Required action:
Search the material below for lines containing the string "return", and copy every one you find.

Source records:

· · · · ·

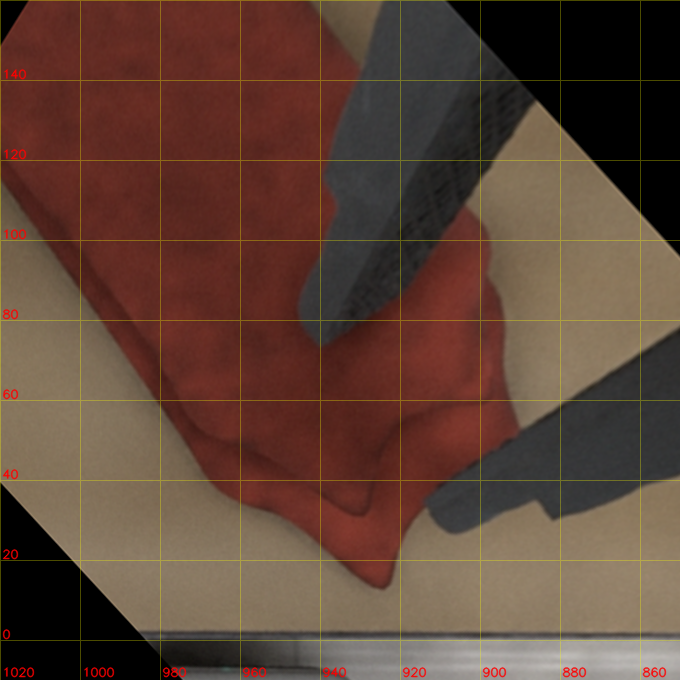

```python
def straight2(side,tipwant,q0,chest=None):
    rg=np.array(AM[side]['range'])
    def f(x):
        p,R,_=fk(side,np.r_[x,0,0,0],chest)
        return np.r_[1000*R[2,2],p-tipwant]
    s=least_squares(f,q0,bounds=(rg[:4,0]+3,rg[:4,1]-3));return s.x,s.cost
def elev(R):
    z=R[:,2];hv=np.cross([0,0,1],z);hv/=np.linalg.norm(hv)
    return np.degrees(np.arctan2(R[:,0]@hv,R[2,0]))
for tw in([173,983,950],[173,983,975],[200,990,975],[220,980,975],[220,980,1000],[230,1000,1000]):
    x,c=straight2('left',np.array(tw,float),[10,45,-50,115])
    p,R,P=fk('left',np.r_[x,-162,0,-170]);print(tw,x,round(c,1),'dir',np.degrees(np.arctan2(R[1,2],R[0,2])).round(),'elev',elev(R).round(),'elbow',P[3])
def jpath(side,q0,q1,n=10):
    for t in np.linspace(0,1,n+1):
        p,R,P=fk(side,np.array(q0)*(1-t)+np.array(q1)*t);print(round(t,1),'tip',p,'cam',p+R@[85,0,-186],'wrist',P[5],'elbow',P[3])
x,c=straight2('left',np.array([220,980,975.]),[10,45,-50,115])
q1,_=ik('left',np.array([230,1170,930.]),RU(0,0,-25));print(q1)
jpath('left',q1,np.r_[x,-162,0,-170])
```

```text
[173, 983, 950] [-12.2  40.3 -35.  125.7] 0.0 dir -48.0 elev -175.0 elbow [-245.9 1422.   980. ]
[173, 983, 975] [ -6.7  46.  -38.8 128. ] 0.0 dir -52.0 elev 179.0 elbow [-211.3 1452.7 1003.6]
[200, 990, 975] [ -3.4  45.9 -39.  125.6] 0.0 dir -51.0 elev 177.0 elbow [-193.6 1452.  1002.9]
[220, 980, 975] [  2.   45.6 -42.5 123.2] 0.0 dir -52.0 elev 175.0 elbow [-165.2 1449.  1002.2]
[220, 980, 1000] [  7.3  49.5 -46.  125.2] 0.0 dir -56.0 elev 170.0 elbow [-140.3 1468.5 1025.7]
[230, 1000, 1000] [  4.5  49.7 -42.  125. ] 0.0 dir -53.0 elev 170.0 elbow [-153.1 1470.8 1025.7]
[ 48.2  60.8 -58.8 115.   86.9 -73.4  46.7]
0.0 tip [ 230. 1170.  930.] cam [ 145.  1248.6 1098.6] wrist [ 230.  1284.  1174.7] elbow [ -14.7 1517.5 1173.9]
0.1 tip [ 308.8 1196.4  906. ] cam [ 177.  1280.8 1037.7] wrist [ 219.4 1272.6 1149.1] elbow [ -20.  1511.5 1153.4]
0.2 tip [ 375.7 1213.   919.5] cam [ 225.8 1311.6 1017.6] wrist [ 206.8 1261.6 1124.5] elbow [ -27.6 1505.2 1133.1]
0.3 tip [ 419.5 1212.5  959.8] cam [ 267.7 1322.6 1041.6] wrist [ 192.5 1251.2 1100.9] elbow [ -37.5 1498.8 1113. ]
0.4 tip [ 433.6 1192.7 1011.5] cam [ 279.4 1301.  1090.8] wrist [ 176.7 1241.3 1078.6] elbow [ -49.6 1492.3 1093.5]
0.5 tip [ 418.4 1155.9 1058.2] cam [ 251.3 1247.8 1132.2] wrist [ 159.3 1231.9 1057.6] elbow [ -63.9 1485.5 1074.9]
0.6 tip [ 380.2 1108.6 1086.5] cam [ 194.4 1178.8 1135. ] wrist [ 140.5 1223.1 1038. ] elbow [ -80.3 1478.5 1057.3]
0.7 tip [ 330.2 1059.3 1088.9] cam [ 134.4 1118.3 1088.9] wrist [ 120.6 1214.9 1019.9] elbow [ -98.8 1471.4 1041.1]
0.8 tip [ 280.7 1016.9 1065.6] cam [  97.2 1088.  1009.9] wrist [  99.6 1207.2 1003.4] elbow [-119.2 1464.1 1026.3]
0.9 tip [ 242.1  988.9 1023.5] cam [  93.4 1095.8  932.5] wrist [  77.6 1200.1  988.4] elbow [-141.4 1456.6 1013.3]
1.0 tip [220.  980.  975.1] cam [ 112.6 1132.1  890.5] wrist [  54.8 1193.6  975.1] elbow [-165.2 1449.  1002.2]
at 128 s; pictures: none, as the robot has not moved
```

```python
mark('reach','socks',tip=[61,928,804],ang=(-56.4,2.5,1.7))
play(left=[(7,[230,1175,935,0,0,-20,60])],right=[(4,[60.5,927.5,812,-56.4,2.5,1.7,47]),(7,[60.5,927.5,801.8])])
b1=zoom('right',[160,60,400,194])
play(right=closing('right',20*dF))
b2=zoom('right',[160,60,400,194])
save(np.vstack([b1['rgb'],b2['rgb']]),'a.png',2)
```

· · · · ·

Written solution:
        return np.r_[1000*R[2,2],p-tipwant]
    s=least_squares(f,q0,bounds=(rg[:4,0]+3,rg[:4,1]-3));return s.x,s.cost
    return np.degrees(np.arctan2(R[:,0]@hv,R[2,0]))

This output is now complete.